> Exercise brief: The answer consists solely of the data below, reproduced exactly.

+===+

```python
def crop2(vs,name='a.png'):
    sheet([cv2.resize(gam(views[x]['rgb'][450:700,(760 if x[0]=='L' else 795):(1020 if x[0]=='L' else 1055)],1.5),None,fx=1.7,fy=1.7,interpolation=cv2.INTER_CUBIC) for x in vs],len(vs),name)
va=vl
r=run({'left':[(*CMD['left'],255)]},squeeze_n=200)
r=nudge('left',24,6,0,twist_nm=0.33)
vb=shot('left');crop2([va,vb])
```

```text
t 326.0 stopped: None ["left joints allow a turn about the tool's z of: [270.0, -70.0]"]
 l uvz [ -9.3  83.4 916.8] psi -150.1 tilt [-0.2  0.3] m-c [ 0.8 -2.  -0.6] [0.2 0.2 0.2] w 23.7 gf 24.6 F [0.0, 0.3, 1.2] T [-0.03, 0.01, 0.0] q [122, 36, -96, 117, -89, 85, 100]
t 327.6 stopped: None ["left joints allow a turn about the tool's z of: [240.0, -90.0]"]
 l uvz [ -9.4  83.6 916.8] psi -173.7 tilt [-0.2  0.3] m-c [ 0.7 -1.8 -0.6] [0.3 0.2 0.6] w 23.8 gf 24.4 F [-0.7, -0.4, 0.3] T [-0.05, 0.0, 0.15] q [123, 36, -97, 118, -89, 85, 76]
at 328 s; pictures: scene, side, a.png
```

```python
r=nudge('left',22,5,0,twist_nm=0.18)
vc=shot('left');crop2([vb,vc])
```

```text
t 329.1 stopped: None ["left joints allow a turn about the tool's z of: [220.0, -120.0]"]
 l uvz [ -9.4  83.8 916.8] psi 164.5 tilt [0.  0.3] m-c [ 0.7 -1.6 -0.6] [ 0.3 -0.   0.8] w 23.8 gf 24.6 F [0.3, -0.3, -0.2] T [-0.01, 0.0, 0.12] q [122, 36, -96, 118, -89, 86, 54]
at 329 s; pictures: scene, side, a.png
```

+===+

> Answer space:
```python
def crop2(vs,name='a.png'):
    sheet([cv2.resize(gam(views[x]['rgb'][450:700,(760 if x[0]=='L' else 795):(1020 if x[0]=='L' else 1055)],1.5),None,fx=1.7,fy=1.7,interpolation=cv2.INTER_CUBIC) for x in vs],len(vs),name)
va=vl
r=run({'left':[(*CMD['left'],255)]},squeeze_n=200)
r=nudge('left',24,6,0,twist_nm=0.33)
vb=shot('left');crop2([va,vb])
```

```text
t 326.0 stopped: None ["left joints allow a turn about the tool's z of: [270.0, -70.0]"]
 l uvz [ -9.3  83.4 916.8] psi -150.1 tilt [-0.2  0.3] m-c [ 0.8 -2.  -0.6] [0.2 0.2 0.2] w 23.7 gf 24.6 F [0.0, 0.3, 1.2] T [-0.03, 0.01, 0.0] q [122, 36, -96, 117, -89, 85, 100]
t 327.6 stopped: None ["left joints allow a turn about the tool's z of: [240.0, -90.0]"]
 l uvz [ -9.4  83.6 916.8] psi -173.7 tilt [-0.2  0.3] m-c [ 0.7 -1.8 -0.6] [0.3 0.2 0.6] w 23.8 gf 24.4 F [-0.7, -0.4, 0.3] T [-0.05, 0.0, 0.15] q [123, 36, -97, 118, -89, 85, 76]
at 328 s; pictures: scene, side, a.png
```

```python
r=nudge('left',22,5,0,twist_nm=0.18)
vc=shot('left');crop2([vb,vc])
```

```text
t 329.1 stopped: None ["left joints allow a turn about the tool's z of: [220.0, -120.0]"]
 l uvz [ -9.4  83.8 916.8] psi 164.5 tilt [0.  0.3] m-c [ 0.7 -1.6 -0.6] [ 0.3 -0.   0.8] w 23.8 gf 24.6 F [0.3, -0.3, -0.2] T [-0.01, 0.0, 0.12] q [122, 36, -96, 118, -89, 86, 54]
at 329 s; pictures: scene, side, a.png
```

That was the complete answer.